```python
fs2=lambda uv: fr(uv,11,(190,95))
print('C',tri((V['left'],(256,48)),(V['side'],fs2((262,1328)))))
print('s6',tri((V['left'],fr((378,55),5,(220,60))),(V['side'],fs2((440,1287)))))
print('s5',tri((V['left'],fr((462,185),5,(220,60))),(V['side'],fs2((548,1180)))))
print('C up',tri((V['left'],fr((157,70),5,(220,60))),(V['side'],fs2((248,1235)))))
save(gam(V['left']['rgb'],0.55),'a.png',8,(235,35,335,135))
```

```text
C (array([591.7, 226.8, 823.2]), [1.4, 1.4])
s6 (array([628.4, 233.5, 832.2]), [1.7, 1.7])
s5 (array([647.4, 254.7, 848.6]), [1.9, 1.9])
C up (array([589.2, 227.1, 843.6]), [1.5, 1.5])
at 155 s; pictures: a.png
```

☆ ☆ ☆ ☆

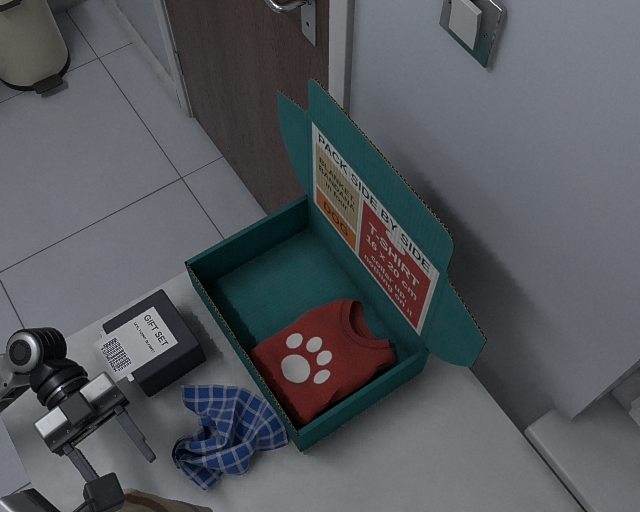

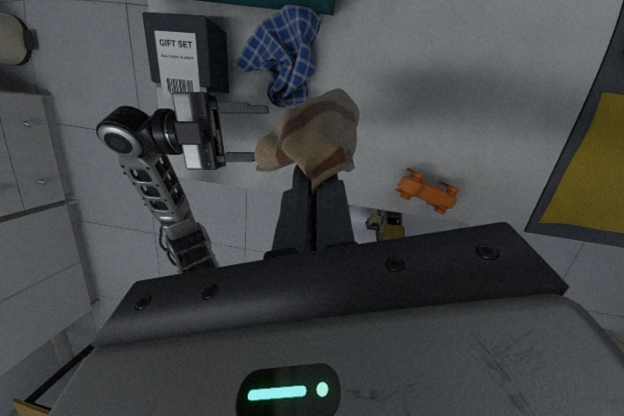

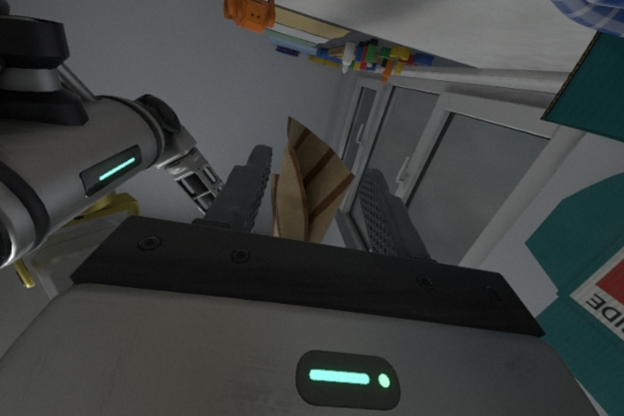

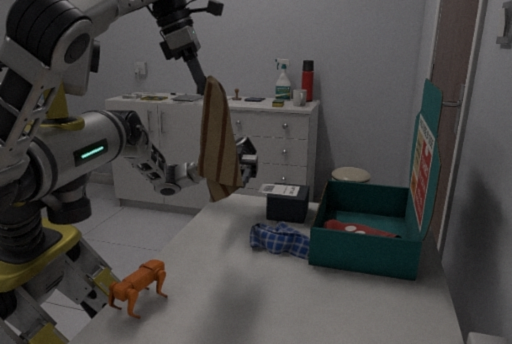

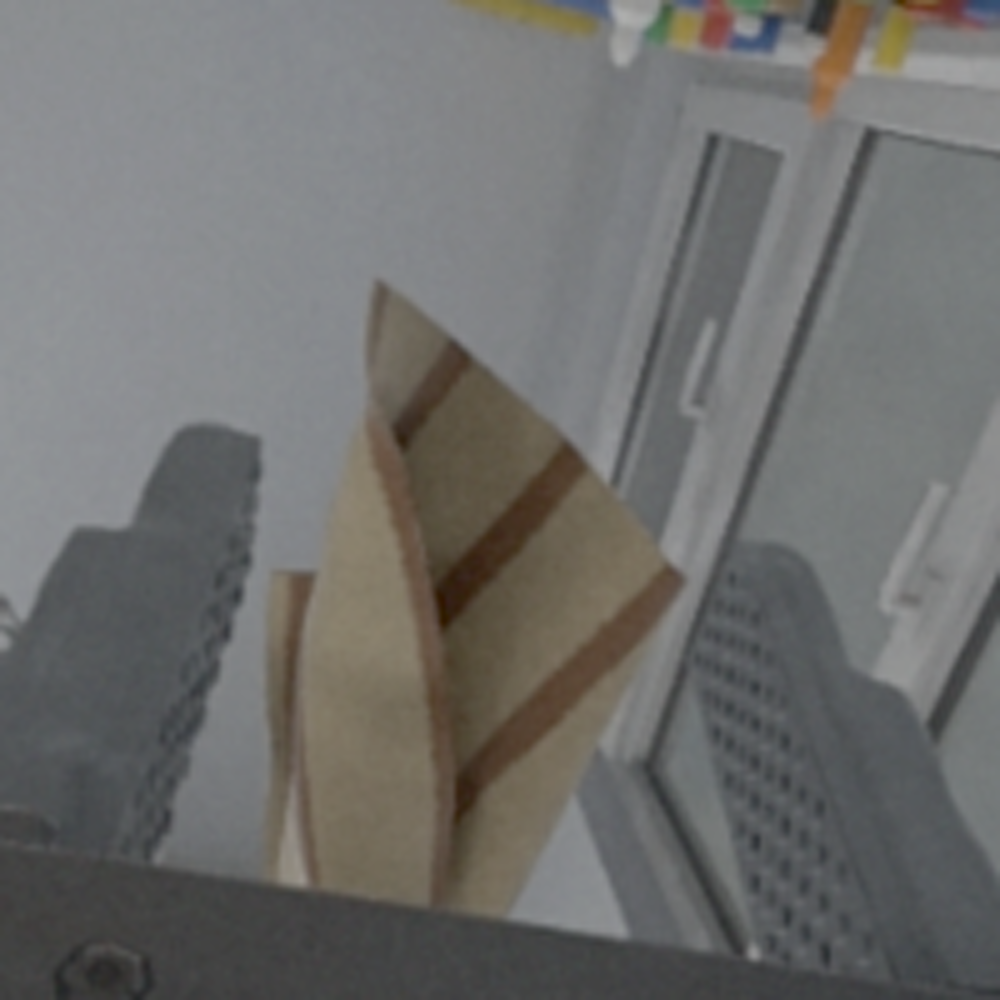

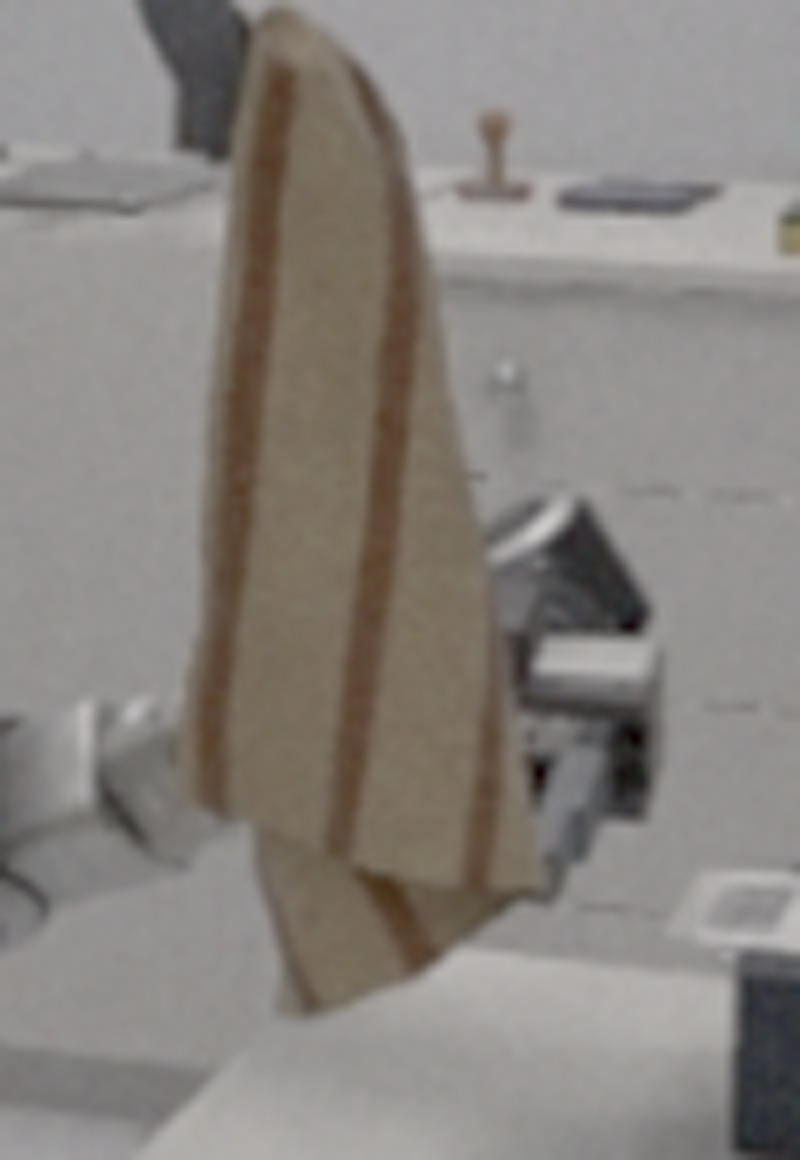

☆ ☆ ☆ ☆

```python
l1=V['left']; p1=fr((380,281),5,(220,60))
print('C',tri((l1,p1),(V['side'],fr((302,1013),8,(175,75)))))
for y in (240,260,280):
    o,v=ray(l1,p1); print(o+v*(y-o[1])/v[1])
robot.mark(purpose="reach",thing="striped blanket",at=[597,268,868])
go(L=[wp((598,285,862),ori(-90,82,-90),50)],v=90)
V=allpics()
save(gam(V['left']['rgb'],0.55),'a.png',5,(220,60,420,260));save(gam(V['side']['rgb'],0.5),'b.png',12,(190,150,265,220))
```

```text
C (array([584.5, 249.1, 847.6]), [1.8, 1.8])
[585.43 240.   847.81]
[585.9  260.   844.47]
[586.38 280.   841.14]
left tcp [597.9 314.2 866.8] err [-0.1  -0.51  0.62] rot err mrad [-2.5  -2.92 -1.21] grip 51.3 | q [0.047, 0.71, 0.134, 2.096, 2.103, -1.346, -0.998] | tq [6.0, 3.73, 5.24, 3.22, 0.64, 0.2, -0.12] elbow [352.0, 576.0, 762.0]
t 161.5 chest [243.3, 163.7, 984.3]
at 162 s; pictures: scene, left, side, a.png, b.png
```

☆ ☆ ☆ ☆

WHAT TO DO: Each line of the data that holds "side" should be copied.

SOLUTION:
print('C',tri((V['left'],(256,48)),(V['side'],fs2((262,1328)))))
print('s6',tri((V['left'],fr((378,55),5,(220,60))),(V['side'],fs2((440,1287)))))
print('s5',tri((V['left'],fr((462,185),5,(220,60))),(V['side'],fs2((548,1180)))))
print('C up',tri((V['left'],fr((157,70),5,(220,60))),(V['side'],fs2((248,1235)))))
print('C',tri((l1,p1),(V['side'],fr((302,1013),8,(175,75)))))
save(gam(V['left']['rgb'],0.55),'a.png',5,(220,60,420,260));save(gam(V['side']['rgb'],0.5),'b.png',12,(190,150,265,220))
at 162 s; pictures: scene, left, side, a.png, b.png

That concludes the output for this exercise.